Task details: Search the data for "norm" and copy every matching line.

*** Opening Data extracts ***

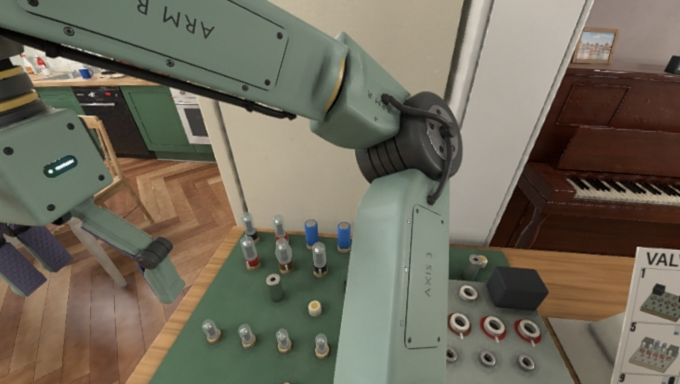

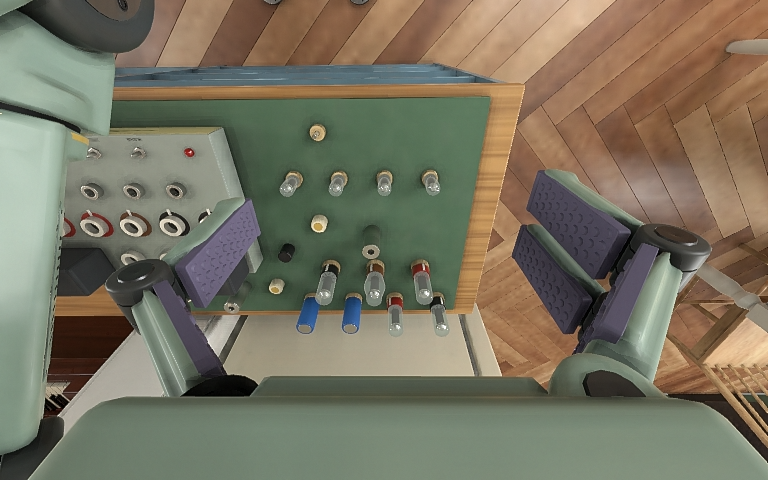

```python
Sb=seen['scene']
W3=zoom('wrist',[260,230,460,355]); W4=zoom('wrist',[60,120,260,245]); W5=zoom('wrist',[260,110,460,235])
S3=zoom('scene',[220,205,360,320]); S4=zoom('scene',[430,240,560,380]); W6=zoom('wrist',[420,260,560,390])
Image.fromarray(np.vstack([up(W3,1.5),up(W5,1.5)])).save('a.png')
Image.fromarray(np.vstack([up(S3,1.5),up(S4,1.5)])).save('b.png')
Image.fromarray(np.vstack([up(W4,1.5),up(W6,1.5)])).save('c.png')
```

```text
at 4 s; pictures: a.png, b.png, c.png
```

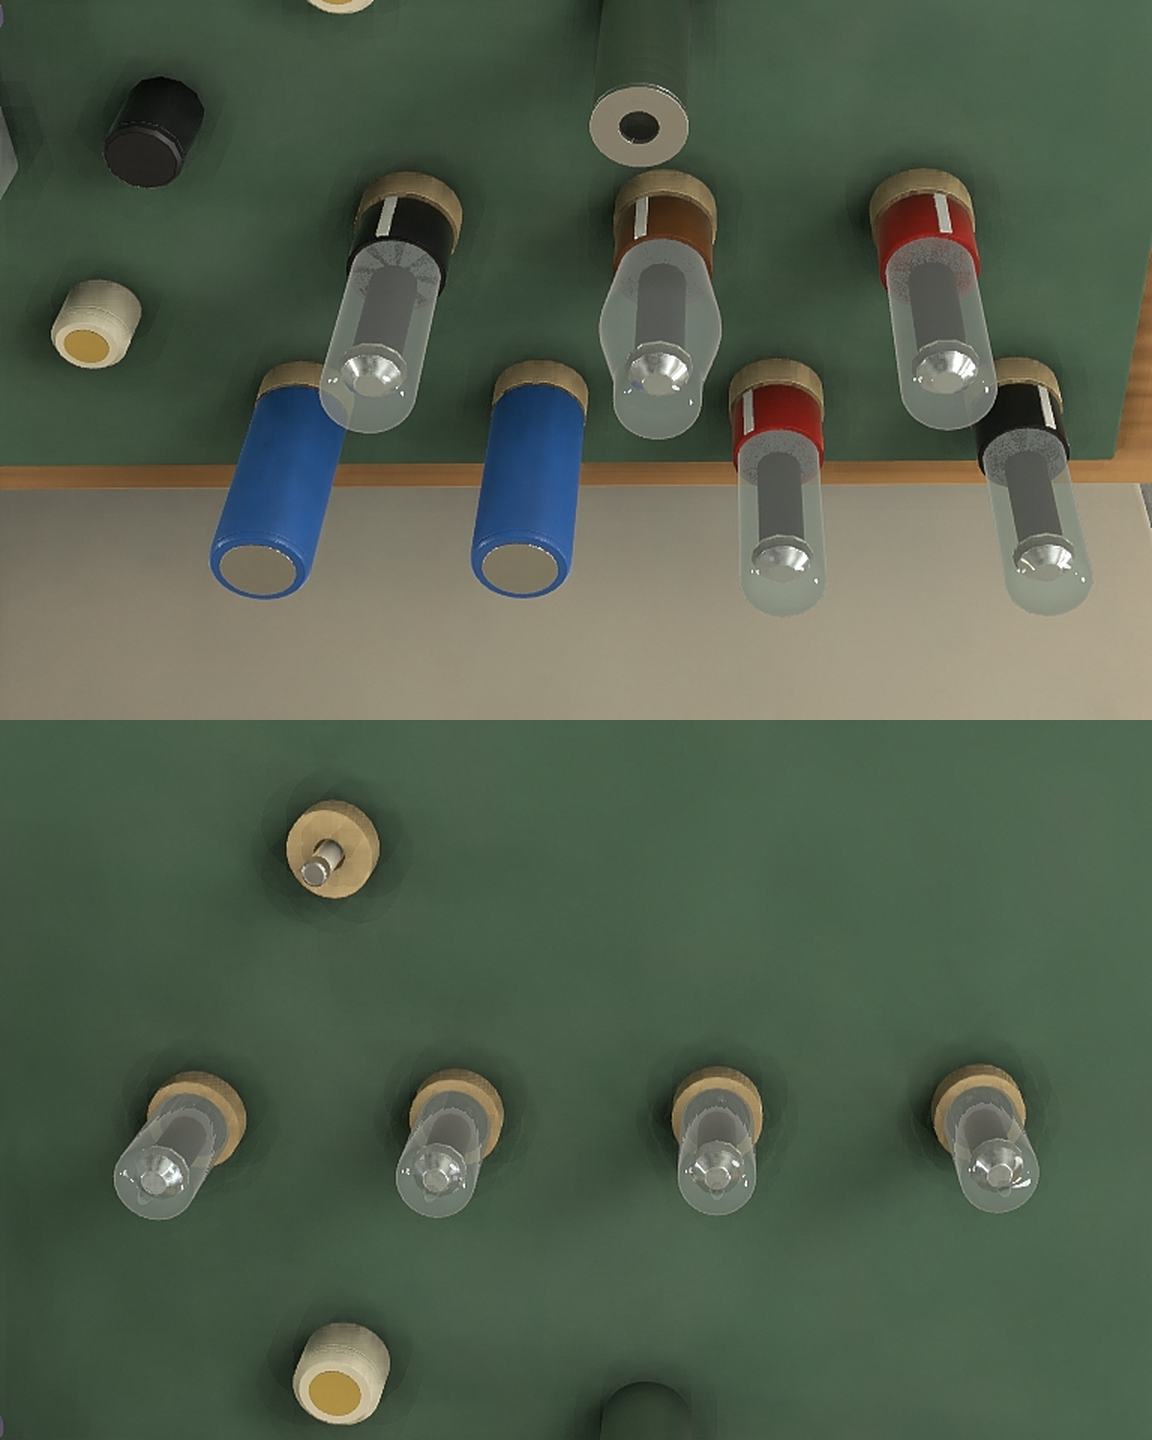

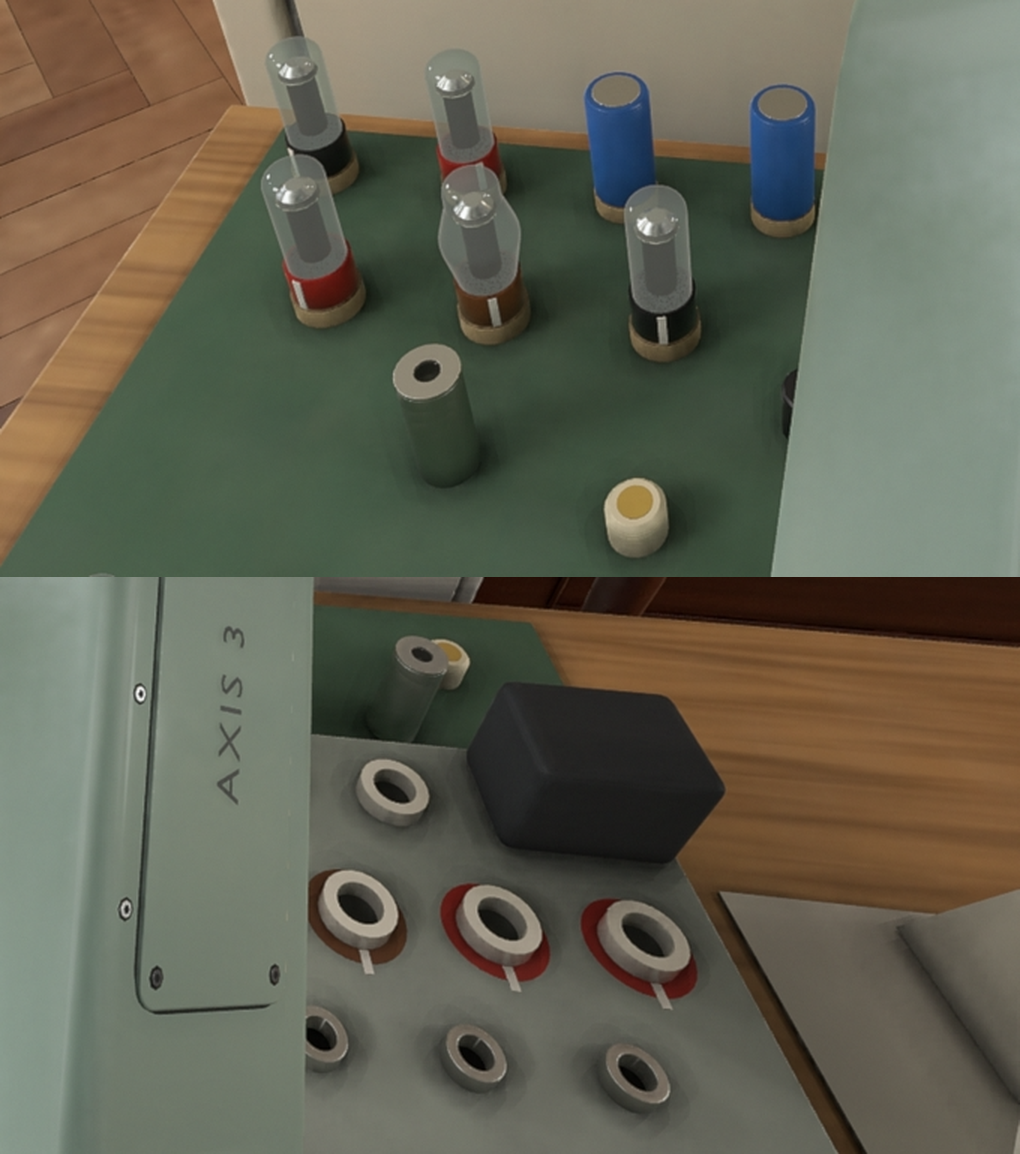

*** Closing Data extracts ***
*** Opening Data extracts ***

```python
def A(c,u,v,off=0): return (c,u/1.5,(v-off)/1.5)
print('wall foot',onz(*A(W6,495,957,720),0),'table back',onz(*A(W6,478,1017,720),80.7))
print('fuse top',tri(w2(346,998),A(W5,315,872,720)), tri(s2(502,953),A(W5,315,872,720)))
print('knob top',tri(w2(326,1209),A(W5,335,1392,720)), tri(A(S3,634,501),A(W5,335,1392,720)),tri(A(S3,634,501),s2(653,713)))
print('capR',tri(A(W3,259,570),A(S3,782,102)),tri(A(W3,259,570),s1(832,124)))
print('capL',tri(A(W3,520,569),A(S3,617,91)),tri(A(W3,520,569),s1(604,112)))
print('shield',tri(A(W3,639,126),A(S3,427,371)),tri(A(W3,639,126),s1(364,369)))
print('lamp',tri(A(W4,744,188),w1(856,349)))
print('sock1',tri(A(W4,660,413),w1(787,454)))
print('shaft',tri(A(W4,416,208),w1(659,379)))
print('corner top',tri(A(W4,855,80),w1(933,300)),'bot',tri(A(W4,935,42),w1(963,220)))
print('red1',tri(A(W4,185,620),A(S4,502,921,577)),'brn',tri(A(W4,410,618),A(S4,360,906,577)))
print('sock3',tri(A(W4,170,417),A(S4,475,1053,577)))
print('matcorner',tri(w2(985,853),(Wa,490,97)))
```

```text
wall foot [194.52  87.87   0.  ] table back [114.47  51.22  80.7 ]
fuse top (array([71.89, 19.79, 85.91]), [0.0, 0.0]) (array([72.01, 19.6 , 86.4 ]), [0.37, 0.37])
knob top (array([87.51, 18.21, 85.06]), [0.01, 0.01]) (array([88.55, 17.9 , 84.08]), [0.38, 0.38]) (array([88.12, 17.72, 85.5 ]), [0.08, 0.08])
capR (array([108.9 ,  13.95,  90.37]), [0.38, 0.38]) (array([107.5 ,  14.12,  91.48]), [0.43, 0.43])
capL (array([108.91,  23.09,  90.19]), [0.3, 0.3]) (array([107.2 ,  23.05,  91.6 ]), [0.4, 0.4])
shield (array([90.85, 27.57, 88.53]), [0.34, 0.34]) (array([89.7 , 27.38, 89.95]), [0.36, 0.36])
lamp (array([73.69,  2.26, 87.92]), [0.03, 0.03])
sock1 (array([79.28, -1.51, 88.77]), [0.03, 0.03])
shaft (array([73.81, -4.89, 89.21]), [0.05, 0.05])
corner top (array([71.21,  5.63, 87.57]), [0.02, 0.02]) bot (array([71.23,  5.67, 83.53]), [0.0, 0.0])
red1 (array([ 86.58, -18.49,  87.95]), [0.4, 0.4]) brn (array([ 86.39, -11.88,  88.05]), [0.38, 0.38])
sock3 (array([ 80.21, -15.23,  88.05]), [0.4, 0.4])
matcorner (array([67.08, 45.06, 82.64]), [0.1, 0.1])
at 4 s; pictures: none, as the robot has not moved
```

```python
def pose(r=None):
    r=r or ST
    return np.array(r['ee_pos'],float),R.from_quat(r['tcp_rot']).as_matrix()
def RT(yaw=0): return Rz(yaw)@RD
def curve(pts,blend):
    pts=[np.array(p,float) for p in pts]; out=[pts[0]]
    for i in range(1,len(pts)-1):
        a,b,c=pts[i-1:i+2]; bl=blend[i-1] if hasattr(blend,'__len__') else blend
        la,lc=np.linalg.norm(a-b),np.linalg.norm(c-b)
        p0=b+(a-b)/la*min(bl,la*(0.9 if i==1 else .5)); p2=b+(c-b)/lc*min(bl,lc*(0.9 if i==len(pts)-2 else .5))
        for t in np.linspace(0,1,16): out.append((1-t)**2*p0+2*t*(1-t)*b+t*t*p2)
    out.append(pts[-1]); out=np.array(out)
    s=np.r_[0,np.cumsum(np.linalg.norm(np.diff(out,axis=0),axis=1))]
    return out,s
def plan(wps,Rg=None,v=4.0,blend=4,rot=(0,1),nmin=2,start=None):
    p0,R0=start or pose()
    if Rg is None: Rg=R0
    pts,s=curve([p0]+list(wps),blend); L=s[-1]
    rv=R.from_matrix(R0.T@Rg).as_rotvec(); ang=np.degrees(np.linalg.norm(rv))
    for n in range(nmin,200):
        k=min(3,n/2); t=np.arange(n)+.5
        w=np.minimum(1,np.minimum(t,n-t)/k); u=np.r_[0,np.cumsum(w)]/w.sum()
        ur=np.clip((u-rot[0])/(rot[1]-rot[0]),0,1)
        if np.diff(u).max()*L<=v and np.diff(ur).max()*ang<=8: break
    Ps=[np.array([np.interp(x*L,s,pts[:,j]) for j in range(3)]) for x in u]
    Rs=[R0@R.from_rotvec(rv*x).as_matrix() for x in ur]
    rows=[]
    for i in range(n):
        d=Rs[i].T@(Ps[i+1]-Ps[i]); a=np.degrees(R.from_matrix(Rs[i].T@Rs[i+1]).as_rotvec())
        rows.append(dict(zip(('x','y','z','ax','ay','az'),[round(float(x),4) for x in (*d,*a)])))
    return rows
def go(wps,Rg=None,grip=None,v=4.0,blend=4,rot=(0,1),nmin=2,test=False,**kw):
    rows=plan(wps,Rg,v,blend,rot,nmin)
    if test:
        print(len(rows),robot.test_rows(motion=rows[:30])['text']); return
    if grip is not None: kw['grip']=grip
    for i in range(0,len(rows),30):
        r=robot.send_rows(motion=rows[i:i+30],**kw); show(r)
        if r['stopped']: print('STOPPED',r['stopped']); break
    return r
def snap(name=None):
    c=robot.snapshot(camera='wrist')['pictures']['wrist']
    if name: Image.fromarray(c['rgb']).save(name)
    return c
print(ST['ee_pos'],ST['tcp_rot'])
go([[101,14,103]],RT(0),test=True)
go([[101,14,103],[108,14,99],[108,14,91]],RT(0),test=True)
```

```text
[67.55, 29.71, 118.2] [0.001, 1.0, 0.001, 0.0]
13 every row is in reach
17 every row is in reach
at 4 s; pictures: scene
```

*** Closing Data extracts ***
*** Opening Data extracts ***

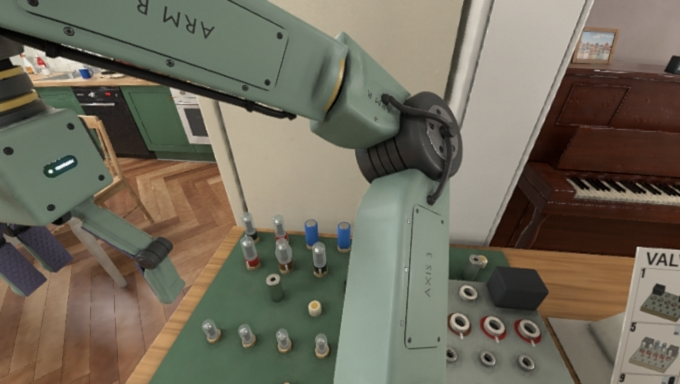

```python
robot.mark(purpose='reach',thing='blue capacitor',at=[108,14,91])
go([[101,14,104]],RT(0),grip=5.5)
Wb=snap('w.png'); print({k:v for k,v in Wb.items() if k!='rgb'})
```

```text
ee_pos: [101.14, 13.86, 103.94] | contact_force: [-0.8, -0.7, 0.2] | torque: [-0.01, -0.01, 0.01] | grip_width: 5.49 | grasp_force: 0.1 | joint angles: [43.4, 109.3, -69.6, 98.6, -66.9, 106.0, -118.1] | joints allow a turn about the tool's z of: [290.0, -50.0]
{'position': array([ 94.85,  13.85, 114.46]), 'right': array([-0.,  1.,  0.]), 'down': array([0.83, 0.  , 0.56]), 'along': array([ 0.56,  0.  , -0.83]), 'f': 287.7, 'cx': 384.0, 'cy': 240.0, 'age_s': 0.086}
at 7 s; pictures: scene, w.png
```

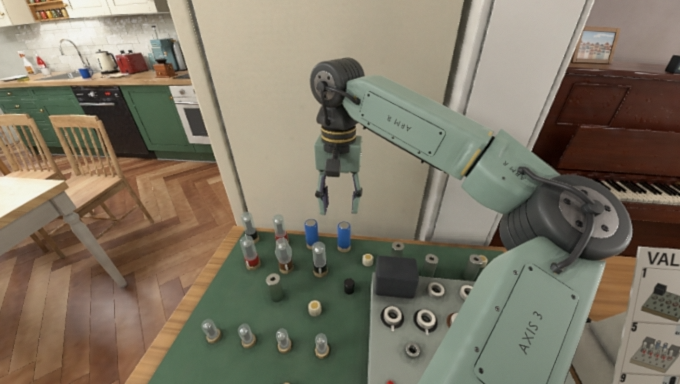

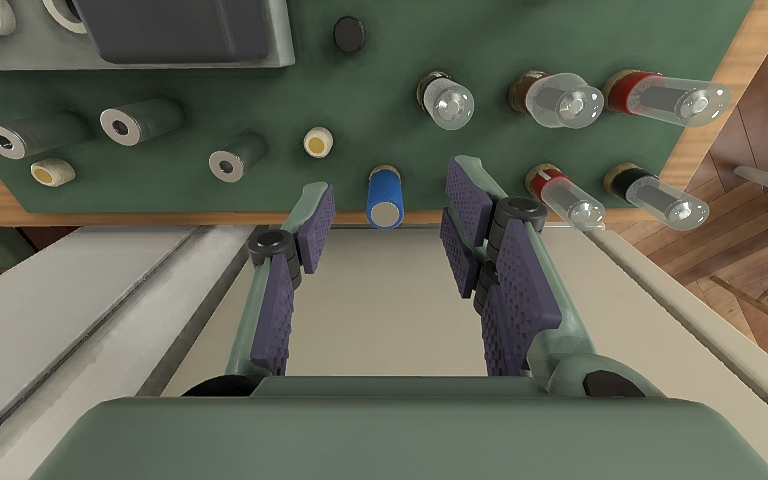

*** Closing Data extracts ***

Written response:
        la,lc=np.linalg.norm(a-b),np.linalg.norm(c-b)
    s=np.r_[0,np.cumsum(np.linalg.norm(np.diff(out,axis=0),axis=1))]
    rv=R.from_matrix(R0.T@Rg).as_rotvec(); ang=np.degrees(np.linalg.norm(rv))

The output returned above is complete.